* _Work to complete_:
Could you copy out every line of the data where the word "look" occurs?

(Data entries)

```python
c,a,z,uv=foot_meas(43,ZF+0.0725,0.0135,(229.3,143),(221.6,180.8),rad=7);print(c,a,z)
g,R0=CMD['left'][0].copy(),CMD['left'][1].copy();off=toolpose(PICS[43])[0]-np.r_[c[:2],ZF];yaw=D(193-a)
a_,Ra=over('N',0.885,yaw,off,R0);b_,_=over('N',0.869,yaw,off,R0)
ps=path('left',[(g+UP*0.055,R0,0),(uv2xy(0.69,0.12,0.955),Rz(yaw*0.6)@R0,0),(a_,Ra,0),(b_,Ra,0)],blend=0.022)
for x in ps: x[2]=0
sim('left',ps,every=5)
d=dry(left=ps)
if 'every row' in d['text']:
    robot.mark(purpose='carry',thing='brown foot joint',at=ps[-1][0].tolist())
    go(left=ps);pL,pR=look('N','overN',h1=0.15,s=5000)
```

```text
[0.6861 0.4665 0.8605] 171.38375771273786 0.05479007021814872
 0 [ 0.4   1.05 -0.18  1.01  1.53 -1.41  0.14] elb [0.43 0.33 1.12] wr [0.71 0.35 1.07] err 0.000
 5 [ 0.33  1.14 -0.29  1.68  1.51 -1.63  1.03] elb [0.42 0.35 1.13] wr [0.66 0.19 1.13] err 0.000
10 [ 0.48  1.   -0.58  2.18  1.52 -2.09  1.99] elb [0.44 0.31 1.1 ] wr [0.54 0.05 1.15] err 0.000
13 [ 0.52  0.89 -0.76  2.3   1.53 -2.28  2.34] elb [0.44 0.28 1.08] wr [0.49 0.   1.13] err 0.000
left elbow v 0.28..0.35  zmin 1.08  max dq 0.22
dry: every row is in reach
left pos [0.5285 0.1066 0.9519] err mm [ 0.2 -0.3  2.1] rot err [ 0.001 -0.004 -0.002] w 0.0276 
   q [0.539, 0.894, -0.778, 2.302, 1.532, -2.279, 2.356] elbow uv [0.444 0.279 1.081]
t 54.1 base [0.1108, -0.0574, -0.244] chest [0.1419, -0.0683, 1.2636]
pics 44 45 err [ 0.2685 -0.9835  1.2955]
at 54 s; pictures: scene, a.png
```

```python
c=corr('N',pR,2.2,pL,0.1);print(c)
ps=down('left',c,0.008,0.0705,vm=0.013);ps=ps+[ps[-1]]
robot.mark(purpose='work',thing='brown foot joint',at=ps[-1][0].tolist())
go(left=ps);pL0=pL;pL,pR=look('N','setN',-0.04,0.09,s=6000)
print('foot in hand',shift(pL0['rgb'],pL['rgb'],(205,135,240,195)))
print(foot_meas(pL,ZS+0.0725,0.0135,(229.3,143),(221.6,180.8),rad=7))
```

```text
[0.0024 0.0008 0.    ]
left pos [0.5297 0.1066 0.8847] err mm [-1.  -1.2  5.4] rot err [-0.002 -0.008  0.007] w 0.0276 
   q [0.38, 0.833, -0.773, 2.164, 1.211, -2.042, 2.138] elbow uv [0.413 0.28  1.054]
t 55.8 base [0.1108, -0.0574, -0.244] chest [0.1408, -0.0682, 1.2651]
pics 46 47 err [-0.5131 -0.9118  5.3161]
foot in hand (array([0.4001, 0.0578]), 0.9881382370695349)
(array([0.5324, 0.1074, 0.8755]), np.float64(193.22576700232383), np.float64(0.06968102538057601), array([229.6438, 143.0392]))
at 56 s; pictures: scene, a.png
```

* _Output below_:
    go(left=ps);pL,pR=look('N','overN',h1=0.15,s=5000)
go(left=ps);pL0=pL;pL,pR=look('N','setN',-0.04,0.09,s=6000)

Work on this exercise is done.